It has been a sad week for many of our students in the wake of the tragic helicopter crash that took the life of basketball legend Kobe Bryant. I knew there were students I had to check in on that day to make sure they were okay, and calls and texts have continued coming in all week as people are seeking support during this challenging time. For those who were teenagers between 2000-2015, Kobe was their hero during their high school and young adult years.

They have all kinds of questions and reflections. One student asked if there is Olam Haba for non-Jews. Another person told me, “I had a hard time in high school and wasn’t much of a student, plus my home life wasn’t very good, but I loved basketball and I loved watching Kobe. He just gave me hope and something to believe in that helped me believe that things could get better.”

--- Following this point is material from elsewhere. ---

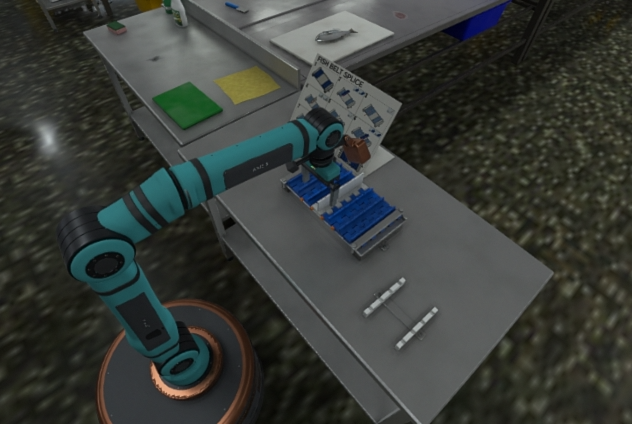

Comments like these, and others, have me thinking about why so many people feel connected to a person they never even met, and why his loss has affected so many people around the world. It’s interesting that even fans of other teams don’t seem to hate him (as is the norm with rival sports teams), and other sporting events (not basketball) have been holding moments of silence at the beginning of their games.

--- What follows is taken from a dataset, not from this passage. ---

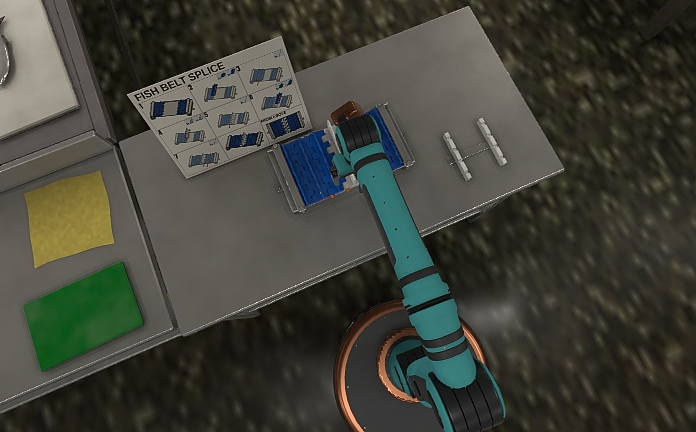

In trying to understand the important role that sports, and its heroes, play in many people’s lives, I found a study that concluded:

“When our team wins a game, our overall sense of optimism goes up with regard to other real life events, like getting a job or succeeding in school. On the other hand, if our team loses, we tend to be more pessimistic about real life things. Studies of team loyalty show that it runs higher than almost any other non-family based identification. Unlike products we use and identify with, we tend to stick with our sports teams even when they lose or make mistakes. If products we use are not satisfactory, we tend to get rid of them quickly but with sports teams, we treat them like family. That is because we tend to subsume the identification into the ‘family’ or ‘relationships’ category rather than as a product.”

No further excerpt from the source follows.